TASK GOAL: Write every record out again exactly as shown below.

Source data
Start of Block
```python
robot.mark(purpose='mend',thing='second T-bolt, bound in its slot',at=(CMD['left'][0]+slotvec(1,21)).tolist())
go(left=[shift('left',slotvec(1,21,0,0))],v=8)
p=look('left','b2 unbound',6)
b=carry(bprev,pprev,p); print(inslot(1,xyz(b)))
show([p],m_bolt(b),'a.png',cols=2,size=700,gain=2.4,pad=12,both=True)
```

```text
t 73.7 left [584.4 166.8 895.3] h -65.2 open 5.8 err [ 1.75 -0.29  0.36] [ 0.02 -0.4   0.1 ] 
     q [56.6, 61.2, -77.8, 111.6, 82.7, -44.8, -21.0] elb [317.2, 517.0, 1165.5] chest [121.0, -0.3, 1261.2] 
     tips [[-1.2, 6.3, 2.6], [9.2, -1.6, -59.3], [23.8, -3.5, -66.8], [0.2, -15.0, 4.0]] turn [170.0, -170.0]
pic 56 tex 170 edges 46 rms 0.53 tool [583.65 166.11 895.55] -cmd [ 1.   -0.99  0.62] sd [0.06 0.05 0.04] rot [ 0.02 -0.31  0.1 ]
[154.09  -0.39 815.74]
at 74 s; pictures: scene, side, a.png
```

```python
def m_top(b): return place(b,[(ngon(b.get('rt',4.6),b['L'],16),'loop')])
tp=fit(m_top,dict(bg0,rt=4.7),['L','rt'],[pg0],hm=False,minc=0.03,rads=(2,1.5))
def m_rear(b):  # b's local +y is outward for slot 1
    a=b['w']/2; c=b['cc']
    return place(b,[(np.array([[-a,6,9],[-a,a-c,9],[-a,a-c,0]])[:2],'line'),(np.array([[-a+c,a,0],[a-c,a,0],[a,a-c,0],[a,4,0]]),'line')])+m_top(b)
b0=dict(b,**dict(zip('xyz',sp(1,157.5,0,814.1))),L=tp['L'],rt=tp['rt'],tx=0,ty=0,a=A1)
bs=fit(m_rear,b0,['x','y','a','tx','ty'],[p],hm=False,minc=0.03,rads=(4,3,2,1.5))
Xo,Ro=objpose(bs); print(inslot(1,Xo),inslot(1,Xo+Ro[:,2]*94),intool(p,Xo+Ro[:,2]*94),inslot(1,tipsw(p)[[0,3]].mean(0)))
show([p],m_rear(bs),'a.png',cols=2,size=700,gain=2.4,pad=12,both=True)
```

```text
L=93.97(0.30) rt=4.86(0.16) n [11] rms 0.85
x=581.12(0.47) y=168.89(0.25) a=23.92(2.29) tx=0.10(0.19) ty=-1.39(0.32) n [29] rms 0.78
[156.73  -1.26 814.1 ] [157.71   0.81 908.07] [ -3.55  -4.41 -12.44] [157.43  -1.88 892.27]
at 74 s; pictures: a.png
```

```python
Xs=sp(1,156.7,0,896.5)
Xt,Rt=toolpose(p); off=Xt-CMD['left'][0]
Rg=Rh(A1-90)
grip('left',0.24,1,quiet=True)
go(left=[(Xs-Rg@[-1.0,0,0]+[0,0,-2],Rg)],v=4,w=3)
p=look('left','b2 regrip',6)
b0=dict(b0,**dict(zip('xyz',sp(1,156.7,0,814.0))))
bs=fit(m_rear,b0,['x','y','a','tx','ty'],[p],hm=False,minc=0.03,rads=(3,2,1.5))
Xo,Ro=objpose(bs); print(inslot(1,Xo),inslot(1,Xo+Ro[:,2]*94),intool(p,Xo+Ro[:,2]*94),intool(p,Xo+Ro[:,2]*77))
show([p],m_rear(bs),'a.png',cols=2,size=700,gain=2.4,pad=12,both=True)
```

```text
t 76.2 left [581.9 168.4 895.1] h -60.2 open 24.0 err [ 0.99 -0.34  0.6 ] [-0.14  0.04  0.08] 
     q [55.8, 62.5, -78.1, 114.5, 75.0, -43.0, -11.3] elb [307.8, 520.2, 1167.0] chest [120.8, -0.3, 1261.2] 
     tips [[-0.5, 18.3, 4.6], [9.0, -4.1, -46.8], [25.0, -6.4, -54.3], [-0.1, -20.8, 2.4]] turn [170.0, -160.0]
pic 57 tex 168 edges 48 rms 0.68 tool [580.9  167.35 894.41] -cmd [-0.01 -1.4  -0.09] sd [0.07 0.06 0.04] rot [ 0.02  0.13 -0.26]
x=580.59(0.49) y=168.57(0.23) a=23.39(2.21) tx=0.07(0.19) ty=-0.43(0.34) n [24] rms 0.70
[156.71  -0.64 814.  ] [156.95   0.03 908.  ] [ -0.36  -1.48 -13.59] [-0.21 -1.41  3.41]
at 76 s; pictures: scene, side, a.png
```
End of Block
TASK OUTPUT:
```python
robot.mark(purpose='mend',thing='second T-bolt, bound in its slot',at=(CMD['left'][0]+slotvec(1,21)).tolist())
go(left=[shift('left',slotvec(1,21,0,0))],v=8)
p=look('left','b2 unbound',6)
b=carry(bprev,pprev,p); print(inslot(1,xyz(b)))
show([p],m_bolt(b),'a.png',cols=2,size=700,gain=2.4,pad=12,both=True)
```

```text
t 73.7 left [584.4 166.8 895.3] h -65.2 open 5.8 err [ 1.75 -0.29  0.36] [ 0.02 -0.4   0.1 ] 
     q [56.6, 61.2, -77.8, 111.6, 82.7, -44.8, -21.0] elb [317.2, 517.0, 1165.5] chest [121.0, -0.3, 1261.2] 
     tips [[-1.2, 6.3, 2.6], [9.2, -1.6, -59.3], [23.8, -3.5, -66.8], [0.2, -15.0, 4.0]] turn [170.0, -170.0]
pic 56 tex 170 edges 46 rms 0.53 tool [583.65 166.11 895.55] -cmd [ 1.   -0.99  0.62] sd [0.06 0.05 0.04] rot [ 0.02 -0.31  0.1 ]
[154.09  -0.39 815.74]
at 74 s; pictures: scene, side, a.png
```

```python
def m_top(b): return place(b,[(ngon(b.get('rt',4.6),b['L'],16),'loop')])
tp=fit(m_top,dict(bg0,rt=4.7),['L','rt'],[pg0],hm=False,minc=0.03,rads=(2,1.5))
def m_rear(b):  # b's local +y is outward for slot 1
    a=b['w']/2; c=b['cc']
    return place(b,[(np.array([[-a,6,9],[-a,a-c,9],[-a,a-c,0]])[:2],'line'),(np.array([[-a+c,a,0],[a-c,a,0],[a,a-c,0],[a,4,0]]),'line')])+m_top(b)
b0=dict(b,**dict(zip('xyz',sp(1,157.5,0,814.1))),L=tp['L'],rt=tp['rt'],tx=0,ty=0,a=A1)
bs=fit(m_rear,b0,['x','y','a','tx','ty'],[p],hm=False,minc=0.03,rads=(4,3,2,1.5))
Xo,Ro=objpose(bs); print(inslot(1,Xo),inslot(1,Xo+Ro[:,2]*94),intool(p,Xo+Ro[:,2]*94),inslot(1,tipsw(p)[[0,3]].mean(0)))
show([p],m_rear(bs),'a.png',cols=2,size=700,gain=2.4,pad=12,both=True)
```

```text
L=93.97(0.30) rt=4.86(0.16) n [11] rms 0.85
x=581.12(0.47) y=168.89(0.25) a=23.92(2.29) tx=0.10(0.19) ty=-1.39(0.32) n [29] rms 0.78
[156.73  -1.26 814.1 ] [157.71   0.81 908.07] [ -3.55  -4.41 -12.44] [157.43  -1.88 892.27]
at 74 s; pictures: a.png
```

```python
Xs=sp(1,156.7,0,896.5)
Xt,Rt=toolpose(p); off=Xt-CMD['left'][0]
Rg=Rh(A1-90)
grip('left',0.24,1,quiet=True)
go(left=[(Xs-Rg@[-1.0,0,0]+[0,0,-2],Rg)],v=4,w=3)
p=look('left','b2 regrip',6)
b0=dict(b0,**dict(zip('xyz',sp(1,156.7,0,814.0))))
bs=fit(m_rear,b0,['x','y','a','tx','ty'],[p],hm=False,minc=0.03,rads=(3,2,1.5))
Xo,Ro=objpose(bs); print(inslot(1,Xo),inslot(1,Xo+Ro[:,2]*94),intool(p,Xo+Ro[:,2]*94),intool(p,Xo+Ro[:,2]*77))
show([p],m_rear(bs),'a.png',cols=2,size=700,gain=2.4,pad=12,both=True)
```

```text
t 76.2 left [581.9 168.4 895.1] h -60.2 open 24.0 err [ 0.99 -0.34  0.6 ] [-0.14  0.04  0.08] 
     q [55.8, 62.5, -78.1, 114.5, 75.0, -43.0, -11.3] elb [307.8, 520.2, 1167.0] chest [120.8, -0.3, 1261.2] 
     tips [[-0.5, 18.3, 4.6], [9.0, -4.1, -46.8], [25.0, -6.4, -54.3], [-0.1, -20.8, 2.4]] turn [170.0, -160.0]
pic 57 tex 168 edges 48 rms 0.68 tool [580.9  167.35 894.41] -cmd [-0.01 -1.4  -0.09] sd [0.07 0.06 0.04] rot [ 0.02  0.13 -0.26]
x=580.59(0.49) y=168.57(0.23) a=23.39(2.21) tx=0.07(0.19) ty=-0.43(0.34) n [24] rms 0.70
[156.71  -0.64 814.  ] [156.95   0.03 908.  ] [ -0.36  -1.48 -13.59] [-0.21 -1.41  3.41]
at 76 s; pictures: scene, side, a.png
```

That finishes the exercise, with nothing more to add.